2. Steve Rogers, Captain America – Captain America Vol. 5 #25 (2007, Marvel)
After the events of “Civil War” Steve Rogers turns himself in to stand trial for his role in opposing the government’s superhero registration, but is shot outside the courtroom by a mind-controlled Sharon Carter. Rogers seemingly dies on the courtroom’s steps, but it is later revealed that he had actually been sent through time (similar to Batman). In the interim, Bucky takes up the mantle as Captain America until Steve returned in Captain America: Reborn. Though even after Rogers came back, Bucky remained as Captain America while Rogers led the government law enforcement agency S.H.I.E.L.D. Since then, however, he’s resumed his role as Captain America, and Bucky has gone back to being the (good) Winter Soldier.
1. Clark Kent, Superman – Superman #75 (1992, DC Comics)
During the comic book boom of the 1990s, DC Comics did the unthinkable: they killed Superman. After succumbing to his wounds after an old-fashioned slugfest with the villain Doomsday, Superman died in arguably one of the most widely read stories in all of comic book history and one of the first events to gain international media attention. After his death, the “Reign of the Supermen” began, which featured four potential replacements for the Man of Steel. But like in all good superhero deaths, Clark returned after it is revealed that he wasn’t really dead and was instead recovering in stasis at the Fortress of Solitude.

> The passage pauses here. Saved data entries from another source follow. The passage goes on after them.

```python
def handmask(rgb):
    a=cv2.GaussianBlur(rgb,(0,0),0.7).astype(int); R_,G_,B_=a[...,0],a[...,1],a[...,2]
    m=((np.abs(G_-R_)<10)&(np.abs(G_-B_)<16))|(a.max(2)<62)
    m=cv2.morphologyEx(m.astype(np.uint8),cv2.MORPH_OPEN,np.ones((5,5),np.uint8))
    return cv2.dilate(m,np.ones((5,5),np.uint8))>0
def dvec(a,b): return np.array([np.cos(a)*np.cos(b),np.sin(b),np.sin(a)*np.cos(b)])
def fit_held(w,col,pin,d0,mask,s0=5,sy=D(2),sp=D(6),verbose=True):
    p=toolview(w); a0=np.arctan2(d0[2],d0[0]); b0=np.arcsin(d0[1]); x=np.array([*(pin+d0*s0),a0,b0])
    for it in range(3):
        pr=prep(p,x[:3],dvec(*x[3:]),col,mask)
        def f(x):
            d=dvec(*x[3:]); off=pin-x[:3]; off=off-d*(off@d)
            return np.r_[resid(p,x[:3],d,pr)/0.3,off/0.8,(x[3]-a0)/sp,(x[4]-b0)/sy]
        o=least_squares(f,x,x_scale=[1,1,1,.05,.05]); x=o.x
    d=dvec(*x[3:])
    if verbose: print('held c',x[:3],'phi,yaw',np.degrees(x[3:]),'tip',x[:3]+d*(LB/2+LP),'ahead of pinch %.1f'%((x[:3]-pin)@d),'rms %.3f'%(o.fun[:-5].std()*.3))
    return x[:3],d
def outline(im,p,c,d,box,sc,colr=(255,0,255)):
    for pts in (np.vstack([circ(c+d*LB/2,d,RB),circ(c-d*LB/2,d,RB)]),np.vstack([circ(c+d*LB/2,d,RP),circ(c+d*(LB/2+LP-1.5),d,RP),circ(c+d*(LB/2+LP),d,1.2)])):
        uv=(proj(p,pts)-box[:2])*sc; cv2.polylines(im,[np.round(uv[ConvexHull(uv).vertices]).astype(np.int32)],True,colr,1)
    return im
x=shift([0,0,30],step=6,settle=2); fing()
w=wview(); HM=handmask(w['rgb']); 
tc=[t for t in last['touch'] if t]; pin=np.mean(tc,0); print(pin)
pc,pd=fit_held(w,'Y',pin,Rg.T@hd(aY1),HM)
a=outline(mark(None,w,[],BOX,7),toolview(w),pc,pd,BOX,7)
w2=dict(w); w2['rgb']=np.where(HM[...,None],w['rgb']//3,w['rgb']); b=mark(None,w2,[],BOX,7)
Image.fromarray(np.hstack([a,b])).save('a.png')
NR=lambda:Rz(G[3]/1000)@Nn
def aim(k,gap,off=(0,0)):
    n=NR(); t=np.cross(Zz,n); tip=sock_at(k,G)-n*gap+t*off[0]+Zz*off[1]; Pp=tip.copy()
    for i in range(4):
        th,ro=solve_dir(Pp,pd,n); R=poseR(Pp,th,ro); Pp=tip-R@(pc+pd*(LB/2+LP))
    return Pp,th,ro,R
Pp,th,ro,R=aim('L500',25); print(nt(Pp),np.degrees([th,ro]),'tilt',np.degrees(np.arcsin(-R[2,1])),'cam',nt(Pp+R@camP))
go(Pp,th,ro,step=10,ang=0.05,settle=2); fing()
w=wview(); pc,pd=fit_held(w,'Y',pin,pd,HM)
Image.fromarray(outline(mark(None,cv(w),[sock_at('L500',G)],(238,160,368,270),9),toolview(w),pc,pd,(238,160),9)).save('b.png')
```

Honorable non-DC/Marvel Mention: Everyone – Invincible #100 (2013, Image)
As a sort of nod (or other gesture) to mainstream superhero comics, writer Robert Kirkman and Co. teased “The Death of Everyone” in the indie superhero series Invincible, leading to its 100th issue in early 2013. It’s quickly revealed not to be the case, and a return to the status quo is established within the story’s conclusion. In hindsight the decision seems more like it was poking fun at the “Big Two” (DC and Marvel) for their hyping of a character’s death that is almost never permanent.